This greedy algorithm produces fairly short minimal sequences.

UPDATE: Note that for n ≥ 6, this algorithm does not produce the shortest possible string!

• Make a collection of all permutations.
• Remove the first permutation from the collection.
• Let a = the first permutation.
• Find the sequence in the collection that has the greatest overlap with the end of a. If there is a tie, choose the sequence is first in lexicographic order. Remove the chosen sequence from the collection and add the non-overlapping part to the end of a. Repeat this step until the collection is empty.

The curious tie-breaking step is necessary for correctness; breaking the tie at random instead seems to result in longer strings.

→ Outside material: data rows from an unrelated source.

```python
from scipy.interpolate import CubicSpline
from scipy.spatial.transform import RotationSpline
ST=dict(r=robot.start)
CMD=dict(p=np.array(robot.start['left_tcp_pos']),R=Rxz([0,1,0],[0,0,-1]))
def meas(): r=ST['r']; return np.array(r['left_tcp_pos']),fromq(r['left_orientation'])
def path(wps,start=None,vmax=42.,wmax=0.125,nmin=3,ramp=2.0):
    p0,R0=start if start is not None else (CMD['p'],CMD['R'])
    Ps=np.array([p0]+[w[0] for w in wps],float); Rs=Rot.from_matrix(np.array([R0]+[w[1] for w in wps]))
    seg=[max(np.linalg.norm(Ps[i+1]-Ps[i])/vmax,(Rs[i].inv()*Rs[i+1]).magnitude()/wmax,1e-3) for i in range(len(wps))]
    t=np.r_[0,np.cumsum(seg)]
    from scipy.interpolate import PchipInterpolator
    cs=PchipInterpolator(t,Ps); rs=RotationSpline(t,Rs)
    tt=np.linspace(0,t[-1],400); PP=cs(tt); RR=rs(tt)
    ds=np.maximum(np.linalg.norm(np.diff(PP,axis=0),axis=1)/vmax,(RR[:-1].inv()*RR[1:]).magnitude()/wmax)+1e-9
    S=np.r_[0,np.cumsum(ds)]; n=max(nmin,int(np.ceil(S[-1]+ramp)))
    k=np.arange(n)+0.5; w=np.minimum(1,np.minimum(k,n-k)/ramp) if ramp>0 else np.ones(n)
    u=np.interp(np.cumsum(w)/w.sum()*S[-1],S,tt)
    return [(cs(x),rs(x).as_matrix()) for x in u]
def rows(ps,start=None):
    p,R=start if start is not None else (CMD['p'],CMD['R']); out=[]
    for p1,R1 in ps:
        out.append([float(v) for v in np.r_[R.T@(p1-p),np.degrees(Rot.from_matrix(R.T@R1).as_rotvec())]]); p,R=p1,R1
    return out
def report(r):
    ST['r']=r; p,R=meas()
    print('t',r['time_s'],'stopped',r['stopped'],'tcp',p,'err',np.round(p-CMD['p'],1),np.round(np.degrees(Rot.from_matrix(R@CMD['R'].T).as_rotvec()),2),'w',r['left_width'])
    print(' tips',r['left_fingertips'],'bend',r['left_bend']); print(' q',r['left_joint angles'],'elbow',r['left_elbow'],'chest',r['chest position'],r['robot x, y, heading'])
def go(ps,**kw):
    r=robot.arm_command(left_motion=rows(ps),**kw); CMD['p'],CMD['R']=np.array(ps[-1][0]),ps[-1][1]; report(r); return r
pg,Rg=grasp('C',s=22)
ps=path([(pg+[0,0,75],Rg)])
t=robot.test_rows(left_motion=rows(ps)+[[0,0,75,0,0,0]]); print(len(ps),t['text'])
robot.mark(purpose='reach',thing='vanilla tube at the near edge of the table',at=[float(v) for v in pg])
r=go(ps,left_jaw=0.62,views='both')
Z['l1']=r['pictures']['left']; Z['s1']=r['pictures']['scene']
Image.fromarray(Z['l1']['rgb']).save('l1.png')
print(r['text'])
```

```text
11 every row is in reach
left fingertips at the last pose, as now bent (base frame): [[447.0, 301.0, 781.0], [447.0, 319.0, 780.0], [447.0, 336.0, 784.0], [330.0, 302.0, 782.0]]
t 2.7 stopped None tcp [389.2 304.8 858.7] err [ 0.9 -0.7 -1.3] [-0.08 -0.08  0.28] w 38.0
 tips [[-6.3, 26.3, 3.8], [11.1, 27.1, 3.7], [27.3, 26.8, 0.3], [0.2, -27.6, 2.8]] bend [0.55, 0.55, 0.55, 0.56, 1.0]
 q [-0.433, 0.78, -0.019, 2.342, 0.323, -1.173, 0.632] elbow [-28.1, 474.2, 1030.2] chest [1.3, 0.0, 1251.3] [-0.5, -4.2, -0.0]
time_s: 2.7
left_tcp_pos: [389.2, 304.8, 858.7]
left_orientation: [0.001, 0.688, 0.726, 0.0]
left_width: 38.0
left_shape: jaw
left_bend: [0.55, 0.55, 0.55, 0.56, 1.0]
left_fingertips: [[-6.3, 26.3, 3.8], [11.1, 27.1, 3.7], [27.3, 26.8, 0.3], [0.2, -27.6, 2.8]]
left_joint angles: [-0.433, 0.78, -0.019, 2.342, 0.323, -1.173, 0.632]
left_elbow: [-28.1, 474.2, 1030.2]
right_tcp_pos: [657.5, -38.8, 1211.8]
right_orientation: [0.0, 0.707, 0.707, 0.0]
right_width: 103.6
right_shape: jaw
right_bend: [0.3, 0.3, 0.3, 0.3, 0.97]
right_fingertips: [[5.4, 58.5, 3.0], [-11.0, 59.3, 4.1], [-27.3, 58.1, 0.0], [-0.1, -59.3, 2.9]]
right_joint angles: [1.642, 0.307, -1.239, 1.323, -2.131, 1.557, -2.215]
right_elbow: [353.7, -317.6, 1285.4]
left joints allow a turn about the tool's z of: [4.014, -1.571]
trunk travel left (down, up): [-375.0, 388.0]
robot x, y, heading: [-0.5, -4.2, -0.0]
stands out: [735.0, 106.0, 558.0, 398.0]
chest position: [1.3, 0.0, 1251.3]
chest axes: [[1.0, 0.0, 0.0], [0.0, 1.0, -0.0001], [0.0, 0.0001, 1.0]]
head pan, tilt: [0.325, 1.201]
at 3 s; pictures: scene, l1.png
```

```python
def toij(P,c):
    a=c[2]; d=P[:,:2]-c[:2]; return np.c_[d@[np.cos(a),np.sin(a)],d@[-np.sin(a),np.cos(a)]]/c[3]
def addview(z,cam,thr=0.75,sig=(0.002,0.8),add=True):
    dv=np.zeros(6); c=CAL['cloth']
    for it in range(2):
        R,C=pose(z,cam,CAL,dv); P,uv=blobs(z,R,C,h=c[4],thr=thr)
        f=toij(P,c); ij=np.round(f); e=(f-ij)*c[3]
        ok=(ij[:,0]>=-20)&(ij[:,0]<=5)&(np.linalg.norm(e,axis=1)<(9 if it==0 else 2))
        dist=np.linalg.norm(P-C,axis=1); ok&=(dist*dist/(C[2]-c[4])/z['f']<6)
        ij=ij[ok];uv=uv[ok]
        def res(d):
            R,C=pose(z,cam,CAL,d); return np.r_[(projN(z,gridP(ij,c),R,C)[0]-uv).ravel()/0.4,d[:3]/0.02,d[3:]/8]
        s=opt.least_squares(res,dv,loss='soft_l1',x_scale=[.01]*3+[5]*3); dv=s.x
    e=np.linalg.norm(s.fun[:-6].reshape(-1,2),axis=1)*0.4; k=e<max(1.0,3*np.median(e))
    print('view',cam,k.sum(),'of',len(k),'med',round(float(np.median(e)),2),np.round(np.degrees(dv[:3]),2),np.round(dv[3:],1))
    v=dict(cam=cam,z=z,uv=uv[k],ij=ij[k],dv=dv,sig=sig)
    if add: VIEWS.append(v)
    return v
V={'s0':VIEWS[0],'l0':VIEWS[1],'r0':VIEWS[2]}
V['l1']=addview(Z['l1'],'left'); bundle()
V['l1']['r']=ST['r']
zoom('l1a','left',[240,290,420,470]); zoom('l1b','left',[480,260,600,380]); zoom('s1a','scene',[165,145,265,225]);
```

I verified (by writing a much longer, slower program) that the answer this algorithm gives for length 4, 123412314231243121342132413214321, is indeed the shortest answer. However, for length 6 it produces an answer of length 873, which is longer than the shortest known solution.

The algorithm is O(n!²).

An implementation in Python:

import itertools

def costToAdd(a, b):
    for i in range(1, len(b)):
        if a.endswith(b[:-i]):
            return i
    return len(b)

def stringContainingAllPermutationsOf(s):
    perms = set(''.join(tpl) for tpl in itertools.permutations(s))
    perms.remove(s)
    a = s
    while perms:
        cost, next = min((costToAdd(a, x), x) for x in perms)
        perms.remove(next)
        a += next[-cost:]
    return a

The length of the strings generated by this function are 1, 3, 9, 33, 153, 873, 5913, … which appears to be this integer sequence.

I have a hunch you can do better than O(n!²).